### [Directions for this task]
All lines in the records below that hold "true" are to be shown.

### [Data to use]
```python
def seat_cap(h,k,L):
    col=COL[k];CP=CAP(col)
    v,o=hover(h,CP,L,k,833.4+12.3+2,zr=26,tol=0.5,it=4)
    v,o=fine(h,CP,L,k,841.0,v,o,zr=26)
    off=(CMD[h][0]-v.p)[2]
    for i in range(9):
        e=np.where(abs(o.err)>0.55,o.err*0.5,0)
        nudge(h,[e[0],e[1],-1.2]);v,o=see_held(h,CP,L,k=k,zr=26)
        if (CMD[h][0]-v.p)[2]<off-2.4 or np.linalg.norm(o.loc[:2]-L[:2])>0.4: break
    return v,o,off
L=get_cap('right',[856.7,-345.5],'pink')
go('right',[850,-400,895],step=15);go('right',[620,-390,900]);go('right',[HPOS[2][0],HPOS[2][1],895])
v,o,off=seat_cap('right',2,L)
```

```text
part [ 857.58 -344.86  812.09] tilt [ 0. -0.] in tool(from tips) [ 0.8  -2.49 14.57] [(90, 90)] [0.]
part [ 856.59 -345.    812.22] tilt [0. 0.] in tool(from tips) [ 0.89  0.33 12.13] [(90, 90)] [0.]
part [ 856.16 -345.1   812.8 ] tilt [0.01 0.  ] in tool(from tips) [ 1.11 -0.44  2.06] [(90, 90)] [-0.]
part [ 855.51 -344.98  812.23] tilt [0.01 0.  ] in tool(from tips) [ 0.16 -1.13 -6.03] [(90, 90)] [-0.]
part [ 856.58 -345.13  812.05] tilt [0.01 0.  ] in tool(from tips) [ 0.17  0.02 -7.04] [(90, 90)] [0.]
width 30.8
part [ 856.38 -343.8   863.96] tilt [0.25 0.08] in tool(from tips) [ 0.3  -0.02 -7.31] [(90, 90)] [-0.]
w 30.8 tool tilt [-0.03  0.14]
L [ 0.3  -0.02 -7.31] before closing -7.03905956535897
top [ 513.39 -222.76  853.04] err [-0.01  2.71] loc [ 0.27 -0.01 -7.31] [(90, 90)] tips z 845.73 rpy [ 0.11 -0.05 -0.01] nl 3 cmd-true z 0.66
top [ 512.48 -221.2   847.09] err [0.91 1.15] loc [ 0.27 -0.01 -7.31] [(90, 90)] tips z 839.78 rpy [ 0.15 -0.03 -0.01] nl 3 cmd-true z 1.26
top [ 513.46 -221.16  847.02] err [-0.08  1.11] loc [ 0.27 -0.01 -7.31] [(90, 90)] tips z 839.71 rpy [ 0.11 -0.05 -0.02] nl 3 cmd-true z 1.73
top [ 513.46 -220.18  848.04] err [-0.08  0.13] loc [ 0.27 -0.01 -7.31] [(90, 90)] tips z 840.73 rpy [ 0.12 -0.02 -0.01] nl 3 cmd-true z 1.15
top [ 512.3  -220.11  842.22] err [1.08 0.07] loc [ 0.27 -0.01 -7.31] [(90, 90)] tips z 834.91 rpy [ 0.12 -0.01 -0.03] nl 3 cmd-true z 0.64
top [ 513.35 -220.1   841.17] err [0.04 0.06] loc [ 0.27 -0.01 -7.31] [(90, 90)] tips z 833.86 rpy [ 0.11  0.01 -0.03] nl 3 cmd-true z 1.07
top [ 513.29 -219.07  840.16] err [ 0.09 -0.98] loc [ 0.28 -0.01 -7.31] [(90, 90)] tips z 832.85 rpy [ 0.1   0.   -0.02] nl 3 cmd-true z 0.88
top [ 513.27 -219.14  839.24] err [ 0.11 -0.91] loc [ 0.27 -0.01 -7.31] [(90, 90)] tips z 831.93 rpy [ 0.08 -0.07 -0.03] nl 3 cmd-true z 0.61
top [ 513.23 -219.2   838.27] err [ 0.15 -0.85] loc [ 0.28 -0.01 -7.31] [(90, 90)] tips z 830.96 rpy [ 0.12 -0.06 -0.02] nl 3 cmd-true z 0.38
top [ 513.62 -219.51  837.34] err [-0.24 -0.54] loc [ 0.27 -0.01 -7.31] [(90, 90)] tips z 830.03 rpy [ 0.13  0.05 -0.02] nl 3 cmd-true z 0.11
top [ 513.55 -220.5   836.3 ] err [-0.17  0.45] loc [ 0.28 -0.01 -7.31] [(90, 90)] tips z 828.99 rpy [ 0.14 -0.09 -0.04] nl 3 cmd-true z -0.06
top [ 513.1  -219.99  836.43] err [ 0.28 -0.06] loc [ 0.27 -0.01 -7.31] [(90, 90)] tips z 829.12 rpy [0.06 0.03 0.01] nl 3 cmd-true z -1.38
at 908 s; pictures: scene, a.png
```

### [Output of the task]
top [ 513.39 -222.76  853.04] err [-0.01  2.71] loc [ 0.27 -0.01 -7.31] [(90, 90)] tips z 845.73 rpy [ 0.11 -0.05 -0.01] nl 3 cmd-true z 0.66
top [ 512.48 -221.2   847.09] err [0.91 1.15] loc [ 0.27 -0.01 -7.31] [(90, 90)] tips z 839.78 rpy [ 0.15 -0.03 -0.01] nl 3 cmd-true z 1.26
top [ 513.46 -221.16  847.02] err [-0.08  1.11] loc [ 0.27 -0.01 -7.31] [(90, 90)] tips z 839.71 rpy [ 0.11 -0.05 -0.02] nl 3 cmd-true z 1.73
top [ 513.46 -220.18  848.04] err [-0.08  0.13] loc [ 0.27 -0.01 -7.31] [(90, 90)] tips z 840.73 rpy [ 0.12 -0.02 -0.01] nl 3 cmd-true z 1.15
top [ 512.3  -220.11  842.22] err [1.08 0.07] loc [ 0.27 -0.01 -7.31] [(90, 90)] tips z 834.91 rpy [ 0.12 -0.01 -0.03] nl 3 cmd-true z 0.64
top [ 513.35 -220.1   841.17] err [0.04 0.06] loc [ 0.27 -0.01 -7.31] [(90, 90)] tips z 833.86 rpy [ 0.11  0.01 -0.03] nl 3 cmd-true z 1.07
top [ 513.29 -219.07  840.16] err [ 0.09 -0.98] loc [ 0.28 -0.01 -7.31] [(90, 90)] tips z 832.85 rpy [ 0.1   0.   -0.02] nl 3 cmd-true z 0.88
top [ 513.27 -219.14  839.24] err [ 0.11 -0.91] loc [ 0.27 -0.01 -7.31] [(90, 90)] tips z 831.93 rpy [ 0.08 -0.07 -0.03] nl 3 cmd-true z 0.61
top [ 513.23 -219.2   838.27] err [ 0.15 -0.85] loc [ 0.28 -0.01 -7.31] [(90, 90)] tips z 830.96 rpy [ 0.12 -0.06 -0.02] nl 3 cmd-true z 0.38
top [ 513.62 -219.51  837.34] err [-0.24 -0.54] loc [ 0.27 -0.01 -7.31] [(90, 90)] tips z 830.03 rpy [ 0.13  0.05 -0.02] nl 3 cmd-true z 0.11
top [ 513.55 -220.5   836.3 ] err [-0.17  0.45] loc [ 0.28 -0.01 -7.31] [(90, 90)] tips z 828.99 rpy [ 0.14 -0.09 -0.04] nl 3 cmd-true z -0.06
top [ 513.1  -219.99  836.43] err [ 0.28 -0.06] loc [ 0.27 -0.01 -7.31] [(90, 90)] tips z 829.12 rpy [0.06 0.03 0.01] nl 3 cmd-true z -1.38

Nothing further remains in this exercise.